= Live Communications Server 2005 =

Discontinued Microsoft communications server

Live Communications Server 2005 (LCS 2005), codenamed Vienna, is the second version of a SIP based instant messaging and presence server after Live Communications Server 2003. LCS 2005 was first released in 2005, and was updated with new features with Service Pack 1 in 2006. LCS 2005 has been superseded by Microsoft Office Communications Server 2007.

==Overview==
This product allows SIP clients to exchange IMs and presence using the SIMPLE protocol. The client also allows two clients to set up audio/video sessions, application sharing, and file transfer sessions.

The product was released in two editions, Standard Edition and Enterprise Edition. The Standard Edition uses a Microsoft SQL Server Desktop Engine (MSDE) (included with the product) to store configuration and user data. Enterprise Edition uses a full version of Microsoft SQL Server (purchased separately).

New features to this version compared to the 2003 release is the ability to leverage SQL and remote user access.

Presence is conveyed as levels of availability to communicate.
Levels of presence support by LCS:
- Online
- Busy
- Do not disturb
- Be right back
- Away
- In a Meeting

These presence levels are controlled manually and automatically. Automatic presence changes can be triggered by the following events:
- Locking the workstation -> Away
- Screen save launches -> Away
- User does not touch keyboard or mouse for a configured time -> Away
- User is in full screen mode -> Do not disturb
- A user is busy, according to the user's calendar on the Microsoft Exchange Server -> In a meeting

==Dependencies==
- Microsoft Active Directory
  - Storage of server configuration data
  - Authentication
    - Kerberos
    - NTLM
- PKI
  - MTLS - used for server to server connections
  - TLS - optionally used for client to server connections
- Microsoft SQL Server
  - Storage of server configuration data
  - User contact list
  - User watcher list

==Client Software==
- Microsoft Office Communicator 2005
- Windows Messenger

==Server Roles==
Both editions of the server software can be installed into several distinct roles:
- Home Server
- Director
- Access Proxy
- Branch Office Proxy
- Application Proxy

==Home Server==
In Standard Edition, this server role is designed to host data for the users. The user's data is stored in an SQL database on the backend server (on Enterprise Edition) or on the Home Server (on Standard Edition). The server stores each user's list of contacts and watchers.
The contact list is the list of users the end user has added to client software in order to facilitate the sending of IM's and for the monitoring the presence.
The watcher list is the list of other users that have added this user to their contact list.

==Director==
This optional server role is designed to be a kind of traffic cop when you have more than one Home Server role deployed or when you are setting up for remote users to connect to the Home Server. This server does not host any of the user's data, but knows which server each user is homed on, and can therefore redirect or proxy the request.

==Access Proxy==
This server role is required to allow remote SIP clients to connect from the internet.
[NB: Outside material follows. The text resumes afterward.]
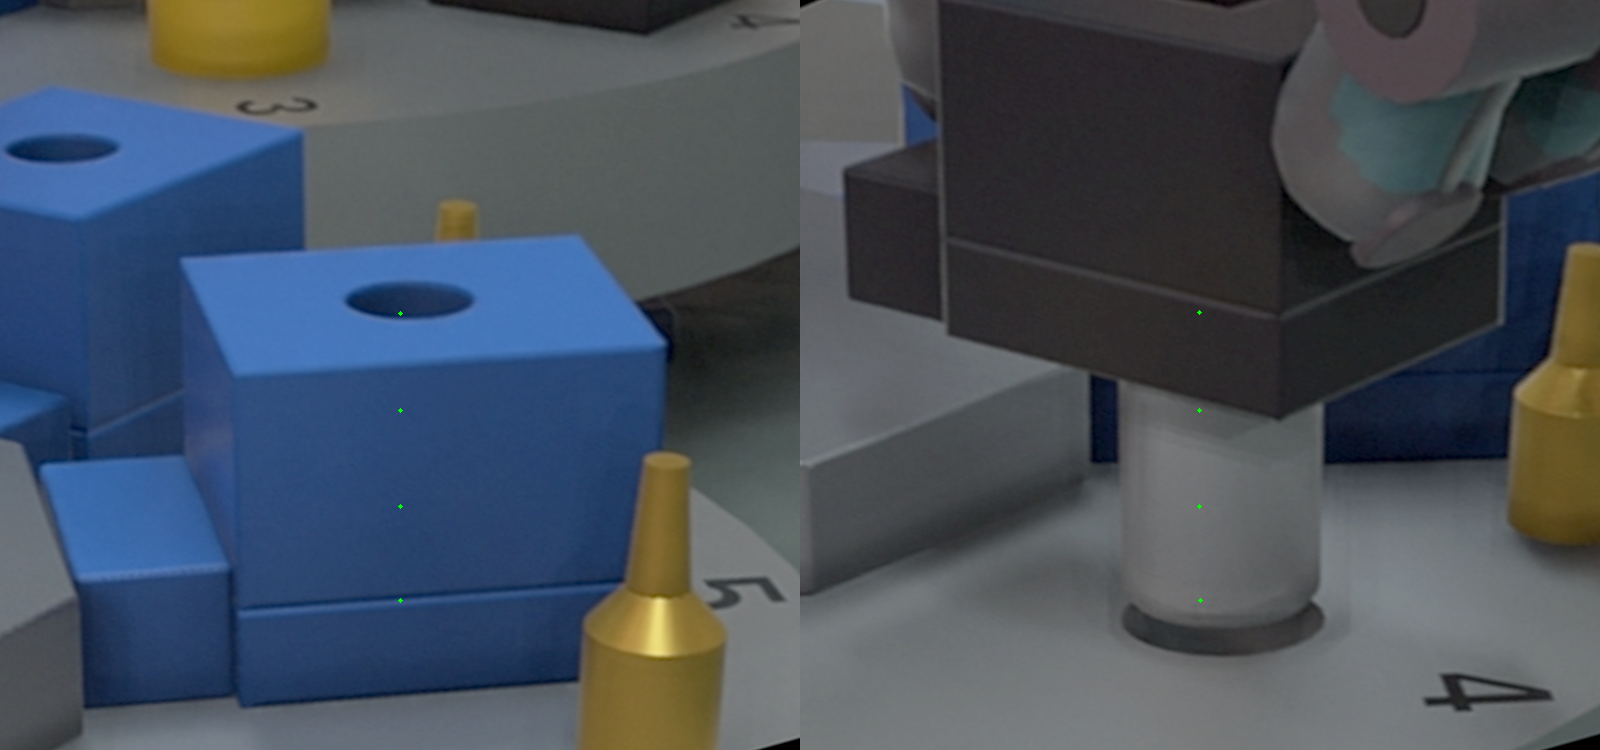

This server role would be traditionally deployed in a DMZ network. The server's job would be to scan the SIP traffic and only allow communication that the server had been configured to allow to traverse to the internal network. The traffic would be sent either directly to the internal Home Server or to a Director that would send the traffic to the appropriate home server, based on the user the message was destined to.

==Branch Office Proxy==
This role is used to aggregate connections, from a branch office clients, across a single Transport Layer Security (TLS) encrypted link, allowing many remote clients to share a single communication channel.

==Application Proxy==
This server role is designed to allow 3rd party developers to leverage the Live Communications Server SIP stack with a custom code running on top of it. This allows 3rd parties to make a gateway server that could be used to communicate with a PBX or other internal telephony infrastructure without having to create a fully functioning SIP stack.

==Public IM Connectivity (PIC)==
This is a feature that allows organizations to IM and share presence information between their existing base of Live Communications Server-enabled users and contacts using public IM services provided by MSN, AOL and Yahoo!. This was feature was introduced with LCS 2005 Service Pack 1 in April 2005.